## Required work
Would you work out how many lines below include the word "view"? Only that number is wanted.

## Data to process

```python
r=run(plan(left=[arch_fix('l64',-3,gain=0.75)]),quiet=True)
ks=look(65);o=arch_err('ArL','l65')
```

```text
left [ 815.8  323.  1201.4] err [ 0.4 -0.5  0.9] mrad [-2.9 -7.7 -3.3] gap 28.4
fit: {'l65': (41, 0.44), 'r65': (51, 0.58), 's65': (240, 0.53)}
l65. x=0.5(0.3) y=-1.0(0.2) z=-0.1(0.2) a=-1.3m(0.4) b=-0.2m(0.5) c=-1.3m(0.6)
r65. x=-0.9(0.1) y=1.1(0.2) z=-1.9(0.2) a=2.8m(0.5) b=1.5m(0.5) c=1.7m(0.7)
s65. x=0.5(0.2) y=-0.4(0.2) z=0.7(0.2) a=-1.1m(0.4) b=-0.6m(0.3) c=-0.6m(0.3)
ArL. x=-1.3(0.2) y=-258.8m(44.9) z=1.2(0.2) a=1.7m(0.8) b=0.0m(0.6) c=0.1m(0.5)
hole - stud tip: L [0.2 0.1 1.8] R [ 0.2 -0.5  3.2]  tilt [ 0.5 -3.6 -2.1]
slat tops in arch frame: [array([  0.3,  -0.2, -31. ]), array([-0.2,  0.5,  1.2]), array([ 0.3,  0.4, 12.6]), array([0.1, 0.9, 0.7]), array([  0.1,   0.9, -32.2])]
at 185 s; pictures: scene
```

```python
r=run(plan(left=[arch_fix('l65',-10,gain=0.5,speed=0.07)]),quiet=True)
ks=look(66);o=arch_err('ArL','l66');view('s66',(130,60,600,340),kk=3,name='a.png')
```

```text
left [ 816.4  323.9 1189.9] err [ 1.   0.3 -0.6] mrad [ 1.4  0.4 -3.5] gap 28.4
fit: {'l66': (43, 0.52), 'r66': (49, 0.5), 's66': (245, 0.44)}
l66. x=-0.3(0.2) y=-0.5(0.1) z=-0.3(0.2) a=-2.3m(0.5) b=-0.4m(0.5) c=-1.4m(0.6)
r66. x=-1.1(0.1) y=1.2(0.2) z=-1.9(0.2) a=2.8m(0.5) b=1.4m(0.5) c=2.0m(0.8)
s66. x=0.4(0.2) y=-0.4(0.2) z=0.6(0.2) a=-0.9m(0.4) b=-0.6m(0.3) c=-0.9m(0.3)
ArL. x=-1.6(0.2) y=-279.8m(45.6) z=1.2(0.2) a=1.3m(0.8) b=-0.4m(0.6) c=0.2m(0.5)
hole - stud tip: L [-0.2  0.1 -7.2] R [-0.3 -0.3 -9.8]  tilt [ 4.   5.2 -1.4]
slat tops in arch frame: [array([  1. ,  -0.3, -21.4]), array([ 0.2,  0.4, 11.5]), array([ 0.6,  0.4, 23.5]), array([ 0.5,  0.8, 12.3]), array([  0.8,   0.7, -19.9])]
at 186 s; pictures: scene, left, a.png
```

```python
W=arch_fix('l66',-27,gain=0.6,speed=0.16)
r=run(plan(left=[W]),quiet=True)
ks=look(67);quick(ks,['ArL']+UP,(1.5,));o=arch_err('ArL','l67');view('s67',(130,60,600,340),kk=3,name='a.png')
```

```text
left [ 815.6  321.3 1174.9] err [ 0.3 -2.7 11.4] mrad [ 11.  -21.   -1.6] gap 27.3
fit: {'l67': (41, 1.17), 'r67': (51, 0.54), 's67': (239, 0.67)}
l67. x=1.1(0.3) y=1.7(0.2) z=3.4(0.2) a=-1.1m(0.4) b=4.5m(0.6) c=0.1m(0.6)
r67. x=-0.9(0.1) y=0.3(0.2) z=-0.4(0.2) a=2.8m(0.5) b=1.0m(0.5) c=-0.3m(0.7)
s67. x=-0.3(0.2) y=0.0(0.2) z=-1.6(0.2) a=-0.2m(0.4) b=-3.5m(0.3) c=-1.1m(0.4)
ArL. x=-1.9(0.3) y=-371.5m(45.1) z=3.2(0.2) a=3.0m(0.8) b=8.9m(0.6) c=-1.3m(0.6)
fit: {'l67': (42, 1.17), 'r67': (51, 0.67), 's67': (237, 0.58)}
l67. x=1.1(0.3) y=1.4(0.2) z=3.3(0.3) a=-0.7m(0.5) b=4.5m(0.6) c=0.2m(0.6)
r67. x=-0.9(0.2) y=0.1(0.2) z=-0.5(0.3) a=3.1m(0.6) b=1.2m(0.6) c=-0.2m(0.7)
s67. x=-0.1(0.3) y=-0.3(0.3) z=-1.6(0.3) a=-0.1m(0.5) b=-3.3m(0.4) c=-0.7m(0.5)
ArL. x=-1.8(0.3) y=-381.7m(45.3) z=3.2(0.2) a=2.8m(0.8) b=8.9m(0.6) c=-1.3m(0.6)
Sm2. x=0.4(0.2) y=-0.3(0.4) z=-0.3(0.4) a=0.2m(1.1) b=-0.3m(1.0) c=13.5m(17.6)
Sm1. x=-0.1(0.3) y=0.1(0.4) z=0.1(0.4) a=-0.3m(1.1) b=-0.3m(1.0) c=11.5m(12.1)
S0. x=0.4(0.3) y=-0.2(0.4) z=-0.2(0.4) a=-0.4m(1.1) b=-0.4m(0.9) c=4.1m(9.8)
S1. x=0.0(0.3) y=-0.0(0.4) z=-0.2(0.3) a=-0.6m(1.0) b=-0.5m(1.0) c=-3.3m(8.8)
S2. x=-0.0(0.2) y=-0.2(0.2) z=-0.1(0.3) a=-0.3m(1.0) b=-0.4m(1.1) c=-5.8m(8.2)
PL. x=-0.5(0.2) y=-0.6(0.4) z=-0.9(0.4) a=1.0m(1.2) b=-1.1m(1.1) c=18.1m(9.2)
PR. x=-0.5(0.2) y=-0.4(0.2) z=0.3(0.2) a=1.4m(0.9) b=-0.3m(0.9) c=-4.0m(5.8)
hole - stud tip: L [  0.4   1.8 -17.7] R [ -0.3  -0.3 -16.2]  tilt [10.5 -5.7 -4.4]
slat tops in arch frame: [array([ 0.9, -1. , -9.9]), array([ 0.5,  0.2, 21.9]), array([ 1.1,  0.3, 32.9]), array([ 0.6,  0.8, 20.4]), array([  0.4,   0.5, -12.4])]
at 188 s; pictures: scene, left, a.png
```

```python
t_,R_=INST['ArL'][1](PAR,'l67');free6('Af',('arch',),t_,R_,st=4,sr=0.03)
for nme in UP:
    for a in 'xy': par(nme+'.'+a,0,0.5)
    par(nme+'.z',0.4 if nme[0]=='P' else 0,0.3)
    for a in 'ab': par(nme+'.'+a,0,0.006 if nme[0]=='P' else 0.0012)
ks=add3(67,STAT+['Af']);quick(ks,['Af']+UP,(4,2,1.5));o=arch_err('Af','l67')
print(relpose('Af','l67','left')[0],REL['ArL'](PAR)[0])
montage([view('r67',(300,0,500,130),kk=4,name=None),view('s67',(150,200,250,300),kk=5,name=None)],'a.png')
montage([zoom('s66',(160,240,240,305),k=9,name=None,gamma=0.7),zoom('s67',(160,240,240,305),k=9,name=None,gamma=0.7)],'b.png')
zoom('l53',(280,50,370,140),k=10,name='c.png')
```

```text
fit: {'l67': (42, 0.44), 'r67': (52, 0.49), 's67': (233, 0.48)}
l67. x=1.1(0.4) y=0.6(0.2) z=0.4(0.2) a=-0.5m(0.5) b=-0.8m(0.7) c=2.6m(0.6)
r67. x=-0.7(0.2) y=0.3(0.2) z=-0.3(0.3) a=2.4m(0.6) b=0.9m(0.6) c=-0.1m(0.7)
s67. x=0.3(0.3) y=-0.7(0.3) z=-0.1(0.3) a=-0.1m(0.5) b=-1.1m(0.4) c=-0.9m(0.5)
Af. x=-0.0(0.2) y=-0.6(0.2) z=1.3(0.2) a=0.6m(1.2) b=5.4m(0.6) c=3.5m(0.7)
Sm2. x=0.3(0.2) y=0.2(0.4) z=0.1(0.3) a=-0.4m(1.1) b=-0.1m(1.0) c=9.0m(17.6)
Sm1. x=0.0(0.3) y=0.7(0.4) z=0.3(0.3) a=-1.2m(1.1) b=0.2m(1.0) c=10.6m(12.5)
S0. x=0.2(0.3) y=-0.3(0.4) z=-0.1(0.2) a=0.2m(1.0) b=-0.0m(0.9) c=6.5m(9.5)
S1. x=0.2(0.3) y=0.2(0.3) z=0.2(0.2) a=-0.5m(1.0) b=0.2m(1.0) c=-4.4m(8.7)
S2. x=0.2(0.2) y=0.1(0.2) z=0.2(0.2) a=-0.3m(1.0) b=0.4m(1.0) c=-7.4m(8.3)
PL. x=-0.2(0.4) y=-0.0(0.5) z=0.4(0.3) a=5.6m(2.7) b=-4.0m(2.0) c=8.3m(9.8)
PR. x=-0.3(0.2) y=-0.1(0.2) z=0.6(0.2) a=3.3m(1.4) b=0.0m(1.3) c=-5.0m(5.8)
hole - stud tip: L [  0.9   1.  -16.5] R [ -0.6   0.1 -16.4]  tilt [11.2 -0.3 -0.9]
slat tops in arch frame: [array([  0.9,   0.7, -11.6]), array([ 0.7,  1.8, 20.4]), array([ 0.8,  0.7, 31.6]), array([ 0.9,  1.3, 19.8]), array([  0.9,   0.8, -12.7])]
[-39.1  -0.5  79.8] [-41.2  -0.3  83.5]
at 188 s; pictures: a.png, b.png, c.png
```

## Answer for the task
3